Several tools are available to help you train your employees in proper animal care and handling. Most state Beef Quality Assurance guidelines now contain a section on cattle care and handling. Check with your state cattlemen's association or land-grant university. Nationally, “The Cattle Industry's Guidelines for the Care and Handling of Cattle” is available at www.bqa.org/codePractices.aspx.
This document, funded by the beef checkoff and compiled by the National Cattlemen's Beef Association, contains guidelines for cow-calf, stocker and cattle-feeding operations, and a checklist that you and your employees can use for training and self-auditing. In addition, Grandin has audit guidelines for feedyards at www.grandin.com.

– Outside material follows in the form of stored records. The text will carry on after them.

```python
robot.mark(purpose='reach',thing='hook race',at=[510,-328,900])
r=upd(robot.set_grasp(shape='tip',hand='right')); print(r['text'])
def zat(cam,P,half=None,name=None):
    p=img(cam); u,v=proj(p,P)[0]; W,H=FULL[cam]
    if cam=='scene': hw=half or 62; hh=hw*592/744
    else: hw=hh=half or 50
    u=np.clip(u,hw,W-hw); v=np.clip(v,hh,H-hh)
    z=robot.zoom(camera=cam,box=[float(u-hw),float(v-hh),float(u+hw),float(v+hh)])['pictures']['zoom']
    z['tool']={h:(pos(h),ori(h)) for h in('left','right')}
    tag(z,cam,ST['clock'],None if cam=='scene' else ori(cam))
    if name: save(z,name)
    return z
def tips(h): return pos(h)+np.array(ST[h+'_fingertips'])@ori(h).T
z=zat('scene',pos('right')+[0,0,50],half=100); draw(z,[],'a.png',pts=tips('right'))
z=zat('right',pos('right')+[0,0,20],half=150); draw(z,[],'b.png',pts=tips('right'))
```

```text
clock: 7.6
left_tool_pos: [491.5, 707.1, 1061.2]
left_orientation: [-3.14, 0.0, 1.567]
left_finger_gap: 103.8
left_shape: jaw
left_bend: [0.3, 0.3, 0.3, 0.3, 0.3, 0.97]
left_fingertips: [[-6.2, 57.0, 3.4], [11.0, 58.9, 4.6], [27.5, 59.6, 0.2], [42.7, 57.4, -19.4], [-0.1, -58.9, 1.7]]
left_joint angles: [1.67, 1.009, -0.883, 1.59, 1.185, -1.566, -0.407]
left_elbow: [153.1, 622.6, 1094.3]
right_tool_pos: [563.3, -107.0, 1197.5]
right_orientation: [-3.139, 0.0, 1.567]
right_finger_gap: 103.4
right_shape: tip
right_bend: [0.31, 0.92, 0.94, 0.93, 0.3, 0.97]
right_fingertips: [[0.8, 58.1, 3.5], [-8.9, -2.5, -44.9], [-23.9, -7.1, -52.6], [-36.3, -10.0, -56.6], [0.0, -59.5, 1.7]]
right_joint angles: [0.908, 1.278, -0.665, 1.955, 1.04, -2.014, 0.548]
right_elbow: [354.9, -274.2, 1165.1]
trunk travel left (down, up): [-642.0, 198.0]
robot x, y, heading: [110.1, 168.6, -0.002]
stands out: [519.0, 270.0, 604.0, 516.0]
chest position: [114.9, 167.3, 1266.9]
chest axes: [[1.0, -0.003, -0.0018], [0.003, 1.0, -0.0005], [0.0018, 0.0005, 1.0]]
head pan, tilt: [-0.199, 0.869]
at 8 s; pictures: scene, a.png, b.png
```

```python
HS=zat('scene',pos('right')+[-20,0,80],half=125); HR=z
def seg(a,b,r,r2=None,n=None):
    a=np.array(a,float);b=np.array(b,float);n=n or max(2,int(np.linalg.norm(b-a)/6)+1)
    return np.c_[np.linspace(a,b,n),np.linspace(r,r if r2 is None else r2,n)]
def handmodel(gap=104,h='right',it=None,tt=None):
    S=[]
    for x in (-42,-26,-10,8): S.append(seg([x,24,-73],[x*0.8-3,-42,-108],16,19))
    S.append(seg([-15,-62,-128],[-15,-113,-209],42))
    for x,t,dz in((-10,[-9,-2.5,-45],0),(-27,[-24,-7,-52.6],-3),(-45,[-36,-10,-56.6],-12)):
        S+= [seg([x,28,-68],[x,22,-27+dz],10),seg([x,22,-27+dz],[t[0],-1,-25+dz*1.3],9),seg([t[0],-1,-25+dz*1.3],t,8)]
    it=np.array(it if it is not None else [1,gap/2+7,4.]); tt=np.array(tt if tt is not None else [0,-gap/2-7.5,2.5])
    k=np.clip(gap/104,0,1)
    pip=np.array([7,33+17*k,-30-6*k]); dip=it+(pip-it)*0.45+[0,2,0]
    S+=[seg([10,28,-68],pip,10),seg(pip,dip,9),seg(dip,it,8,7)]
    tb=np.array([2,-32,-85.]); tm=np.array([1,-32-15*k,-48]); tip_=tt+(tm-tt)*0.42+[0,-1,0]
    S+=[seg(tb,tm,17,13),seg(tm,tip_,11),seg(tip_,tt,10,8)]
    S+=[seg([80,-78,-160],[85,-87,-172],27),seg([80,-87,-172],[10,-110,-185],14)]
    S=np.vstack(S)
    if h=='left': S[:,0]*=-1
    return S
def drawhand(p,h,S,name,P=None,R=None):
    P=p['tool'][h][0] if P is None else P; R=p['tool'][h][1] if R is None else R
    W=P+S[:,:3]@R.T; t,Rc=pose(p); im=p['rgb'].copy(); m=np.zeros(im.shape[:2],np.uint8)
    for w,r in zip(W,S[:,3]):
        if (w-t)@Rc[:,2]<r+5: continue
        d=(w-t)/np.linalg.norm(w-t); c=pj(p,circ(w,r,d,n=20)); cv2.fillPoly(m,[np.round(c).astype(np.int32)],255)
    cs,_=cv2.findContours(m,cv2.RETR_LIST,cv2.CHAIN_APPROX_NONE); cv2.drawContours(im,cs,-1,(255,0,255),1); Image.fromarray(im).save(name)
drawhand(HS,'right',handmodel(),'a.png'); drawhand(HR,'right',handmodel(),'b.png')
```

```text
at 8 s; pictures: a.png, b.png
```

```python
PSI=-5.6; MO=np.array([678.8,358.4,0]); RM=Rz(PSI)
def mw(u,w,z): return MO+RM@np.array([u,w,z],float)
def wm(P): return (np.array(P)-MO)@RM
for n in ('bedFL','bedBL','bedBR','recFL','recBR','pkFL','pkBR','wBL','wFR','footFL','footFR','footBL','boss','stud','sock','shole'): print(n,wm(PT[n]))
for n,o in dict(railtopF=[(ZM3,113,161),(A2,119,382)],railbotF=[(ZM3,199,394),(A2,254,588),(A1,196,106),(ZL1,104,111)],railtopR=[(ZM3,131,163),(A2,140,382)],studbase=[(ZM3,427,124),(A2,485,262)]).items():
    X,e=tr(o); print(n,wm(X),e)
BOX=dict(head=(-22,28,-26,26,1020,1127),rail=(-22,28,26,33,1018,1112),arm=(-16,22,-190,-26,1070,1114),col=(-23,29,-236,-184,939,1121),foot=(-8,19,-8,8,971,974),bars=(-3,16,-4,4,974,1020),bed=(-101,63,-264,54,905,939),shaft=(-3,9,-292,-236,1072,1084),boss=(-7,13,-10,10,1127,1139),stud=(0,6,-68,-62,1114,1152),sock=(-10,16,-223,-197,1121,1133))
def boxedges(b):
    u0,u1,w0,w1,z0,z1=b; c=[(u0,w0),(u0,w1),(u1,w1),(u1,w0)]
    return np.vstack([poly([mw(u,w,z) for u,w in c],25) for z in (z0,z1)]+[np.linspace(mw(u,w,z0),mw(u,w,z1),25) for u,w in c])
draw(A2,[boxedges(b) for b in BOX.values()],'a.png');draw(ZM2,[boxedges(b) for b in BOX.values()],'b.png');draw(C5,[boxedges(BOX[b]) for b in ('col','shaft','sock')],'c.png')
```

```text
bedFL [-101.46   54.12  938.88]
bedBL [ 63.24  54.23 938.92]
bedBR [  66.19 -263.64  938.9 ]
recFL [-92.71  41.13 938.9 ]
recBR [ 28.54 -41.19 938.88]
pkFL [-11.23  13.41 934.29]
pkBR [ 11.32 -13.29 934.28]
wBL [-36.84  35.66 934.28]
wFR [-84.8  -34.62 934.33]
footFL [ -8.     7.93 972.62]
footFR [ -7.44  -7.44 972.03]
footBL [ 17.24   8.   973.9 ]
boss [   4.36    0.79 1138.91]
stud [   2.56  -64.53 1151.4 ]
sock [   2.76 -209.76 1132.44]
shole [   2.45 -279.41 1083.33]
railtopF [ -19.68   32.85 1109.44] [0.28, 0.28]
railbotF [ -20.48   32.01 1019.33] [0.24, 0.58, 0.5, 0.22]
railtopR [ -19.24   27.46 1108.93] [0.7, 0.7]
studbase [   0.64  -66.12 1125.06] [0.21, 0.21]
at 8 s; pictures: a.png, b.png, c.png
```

For truckers, the “National Beef Quality Assurance Guide for Cattle Transporters,” also funded by the checkoff, contains animal welfare guidelines and a training DVD. Go to www.tbqa.org for information.
“As long as we continue to implement proper animal-care practices in feedyards, we have little to worry about whether or not a hidden camera is brought into our facilities,” Weinheimer says. However, he adds, animal-rights terrorists are still a threat.
“Unfortunately, even normal and appropriate animal-care practices may be perceived as inappropriate to those who are unfamiliar with day-to-day care of animals.” An example, he says, is the feedyard's hospital pens. Those animals are typically in need of special procedures and attention, done for the good of the animal. But even proper procedures can be made to look bad by someone who has an agenda and uses creative editing to promote it.
“Regardless of the position to be filled, you need to pay attention to the people you're hiring,” Weinheimer says. Then, they need to be trained and routinely audited to ensure they understand that proper animal care and handling is non-negotiable.
“We've got to make sure we're taking a proactive approach and doing things right for the right reasons,” Huseman says.
According to “The Cattle Industry's Guidelines for the Care and Handling of Cattle,” training of those who handle cattle should include:
An understanding of the animal's point of balance and flight zone.
Avoiding sudden movement, loud noises or other actions that may frighten cattle.
Proper handling of aggressive/easily excited cattle to ensure the welfare of the cattle and people.
Proper use of handling and restraining devices.
Recognizing early signs of distress and disease.
How to properly diagnose common illnesses and provide proper care.
Administration of animal health products and how to perform routine animal health procedures.
Recognizing signs associated with extreme weather stress and how to respond with appropriate actions.
Basic feeding/nutritional management of beef cattle.